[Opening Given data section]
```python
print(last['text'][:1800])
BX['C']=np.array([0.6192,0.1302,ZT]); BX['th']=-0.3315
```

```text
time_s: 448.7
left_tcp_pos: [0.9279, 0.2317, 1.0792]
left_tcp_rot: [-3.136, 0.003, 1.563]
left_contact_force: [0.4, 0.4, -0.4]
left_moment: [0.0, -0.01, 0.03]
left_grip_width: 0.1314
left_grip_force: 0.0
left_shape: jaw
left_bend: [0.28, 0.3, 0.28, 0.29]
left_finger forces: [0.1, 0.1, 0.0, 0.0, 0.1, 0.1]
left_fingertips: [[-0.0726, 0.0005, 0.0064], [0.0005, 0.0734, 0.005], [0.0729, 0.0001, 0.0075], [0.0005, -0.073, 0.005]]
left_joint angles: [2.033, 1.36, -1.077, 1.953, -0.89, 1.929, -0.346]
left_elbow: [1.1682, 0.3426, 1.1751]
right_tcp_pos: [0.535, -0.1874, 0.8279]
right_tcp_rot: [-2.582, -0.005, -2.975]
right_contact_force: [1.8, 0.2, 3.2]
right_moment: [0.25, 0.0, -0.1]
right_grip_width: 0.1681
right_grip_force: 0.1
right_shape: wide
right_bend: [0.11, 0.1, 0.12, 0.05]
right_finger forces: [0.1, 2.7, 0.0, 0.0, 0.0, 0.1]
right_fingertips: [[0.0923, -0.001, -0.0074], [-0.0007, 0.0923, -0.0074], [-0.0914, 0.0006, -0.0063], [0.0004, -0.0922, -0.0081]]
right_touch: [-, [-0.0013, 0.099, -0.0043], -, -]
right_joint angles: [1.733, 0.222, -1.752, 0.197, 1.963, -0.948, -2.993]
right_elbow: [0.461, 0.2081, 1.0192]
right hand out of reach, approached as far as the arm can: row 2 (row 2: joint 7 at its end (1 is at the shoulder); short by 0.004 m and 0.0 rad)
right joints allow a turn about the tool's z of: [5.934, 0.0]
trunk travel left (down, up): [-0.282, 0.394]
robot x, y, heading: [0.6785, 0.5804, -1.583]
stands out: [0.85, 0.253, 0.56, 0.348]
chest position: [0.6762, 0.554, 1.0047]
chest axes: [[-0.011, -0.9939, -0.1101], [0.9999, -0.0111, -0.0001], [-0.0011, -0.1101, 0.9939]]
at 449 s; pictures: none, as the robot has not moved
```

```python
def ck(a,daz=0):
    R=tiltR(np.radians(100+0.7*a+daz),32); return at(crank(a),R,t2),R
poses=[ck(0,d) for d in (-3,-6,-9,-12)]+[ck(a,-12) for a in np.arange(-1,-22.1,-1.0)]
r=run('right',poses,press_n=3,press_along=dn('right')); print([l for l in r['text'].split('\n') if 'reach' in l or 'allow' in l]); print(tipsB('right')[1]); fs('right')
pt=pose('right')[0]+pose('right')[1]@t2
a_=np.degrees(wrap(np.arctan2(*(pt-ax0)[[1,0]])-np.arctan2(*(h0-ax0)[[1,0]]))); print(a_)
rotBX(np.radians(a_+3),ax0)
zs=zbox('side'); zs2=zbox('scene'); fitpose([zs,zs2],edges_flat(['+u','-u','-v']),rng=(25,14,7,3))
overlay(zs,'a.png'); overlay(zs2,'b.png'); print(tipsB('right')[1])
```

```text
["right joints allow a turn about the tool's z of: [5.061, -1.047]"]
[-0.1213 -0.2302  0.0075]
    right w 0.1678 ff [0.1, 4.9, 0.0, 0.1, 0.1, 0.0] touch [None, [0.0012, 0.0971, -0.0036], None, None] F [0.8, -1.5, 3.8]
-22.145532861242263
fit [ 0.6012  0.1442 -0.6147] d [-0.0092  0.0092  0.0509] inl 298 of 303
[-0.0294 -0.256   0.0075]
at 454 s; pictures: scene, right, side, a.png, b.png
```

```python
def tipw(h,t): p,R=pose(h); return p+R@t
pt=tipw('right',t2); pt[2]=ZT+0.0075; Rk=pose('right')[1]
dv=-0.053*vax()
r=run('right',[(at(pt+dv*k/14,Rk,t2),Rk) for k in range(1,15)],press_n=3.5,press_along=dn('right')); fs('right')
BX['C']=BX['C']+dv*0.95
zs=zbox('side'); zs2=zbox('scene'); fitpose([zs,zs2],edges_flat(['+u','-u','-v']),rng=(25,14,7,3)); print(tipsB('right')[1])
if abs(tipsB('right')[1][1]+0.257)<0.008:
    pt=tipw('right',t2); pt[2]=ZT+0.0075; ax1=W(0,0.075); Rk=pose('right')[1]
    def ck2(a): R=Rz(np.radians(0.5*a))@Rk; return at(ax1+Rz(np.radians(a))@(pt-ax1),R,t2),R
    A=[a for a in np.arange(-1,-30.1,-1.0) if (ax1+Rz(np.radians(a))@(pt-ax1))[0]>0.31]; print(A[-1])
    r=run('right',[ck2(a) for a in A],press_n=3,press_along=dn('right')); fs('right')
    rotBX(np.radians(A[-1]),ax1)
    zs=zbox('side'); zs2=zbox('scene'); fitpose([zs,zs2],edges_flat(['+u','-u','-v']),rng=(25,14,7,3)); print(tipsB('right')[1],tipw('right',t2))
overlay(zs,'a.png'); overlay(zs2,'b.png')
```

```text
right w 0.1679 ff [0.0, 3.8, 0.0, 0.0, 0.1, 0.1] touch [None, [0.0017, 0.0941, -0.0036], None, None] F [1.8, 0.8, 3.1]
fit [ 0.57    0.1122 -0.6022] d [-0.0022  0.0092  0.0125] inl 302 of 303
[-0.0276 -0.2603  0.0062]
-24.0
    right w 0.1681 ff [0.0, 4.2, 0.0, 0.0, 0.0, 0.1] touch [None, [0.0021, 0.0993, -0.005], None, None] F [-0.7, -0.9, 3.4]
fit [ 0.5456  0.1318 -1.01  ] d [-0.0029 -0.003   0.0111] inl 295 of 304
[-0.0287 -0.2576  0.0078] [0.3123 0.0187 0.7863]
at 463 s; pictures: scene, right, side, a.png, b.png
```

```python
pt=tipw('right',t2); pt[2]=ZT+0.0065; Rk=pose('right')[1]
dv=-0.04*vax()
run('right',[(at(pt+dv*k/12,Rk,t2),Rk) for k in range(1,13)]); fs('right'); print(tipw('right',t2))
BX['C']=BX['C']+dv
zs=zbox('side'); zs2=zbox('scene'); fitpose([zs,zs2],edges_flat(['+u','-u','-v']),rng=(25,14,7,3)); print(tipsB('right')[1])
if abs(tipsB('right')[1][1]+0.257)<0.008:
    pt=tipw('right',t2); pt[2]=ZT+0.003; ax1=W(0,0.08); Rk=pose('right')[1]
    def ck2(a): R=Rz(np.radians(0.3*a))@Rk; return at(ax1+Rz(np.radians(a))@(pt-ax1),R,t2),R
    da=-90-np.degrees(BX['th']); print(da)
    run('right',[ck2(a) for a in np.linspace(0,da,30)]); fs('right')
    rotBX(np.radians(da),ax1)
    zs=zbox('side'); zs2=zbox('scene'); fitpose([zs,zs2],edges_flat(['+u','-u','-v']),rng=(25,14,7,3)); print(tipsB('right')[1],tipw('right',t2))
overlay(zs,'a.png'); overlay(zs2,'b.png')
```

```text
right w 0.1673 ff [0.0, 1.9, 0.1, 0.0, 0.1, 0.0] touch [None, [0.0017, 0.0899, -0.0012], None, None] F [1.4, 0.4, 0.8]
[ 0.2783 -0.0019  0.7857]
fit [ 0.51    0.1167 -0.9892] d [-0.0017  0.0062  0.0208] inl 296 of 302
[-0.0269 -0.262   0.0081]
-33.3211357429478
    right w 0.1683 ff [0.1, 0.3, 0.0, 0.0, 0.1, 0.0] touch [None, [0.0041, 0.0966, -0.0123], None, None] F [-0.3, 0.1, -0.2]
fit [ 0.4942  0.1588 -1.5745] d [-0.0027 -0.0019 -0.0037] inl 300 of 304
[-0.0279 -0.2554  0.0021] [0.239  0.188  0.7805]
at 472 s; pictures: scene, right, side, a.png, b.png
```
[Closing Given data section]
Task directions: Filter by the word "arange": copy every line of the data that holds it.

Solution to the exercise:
poses=[ck(0,d) for d in (-3,-6,-9,-12)]+[ck(a,-12) for a in np.arange(-1,-22.1,-1.0)]
    A=[a for a in np.arange(-1,-30.1,-1.0) if (ax1+Rz(np.radians(a))@(pt-ax1))[0]>0.31]; print(A[-1])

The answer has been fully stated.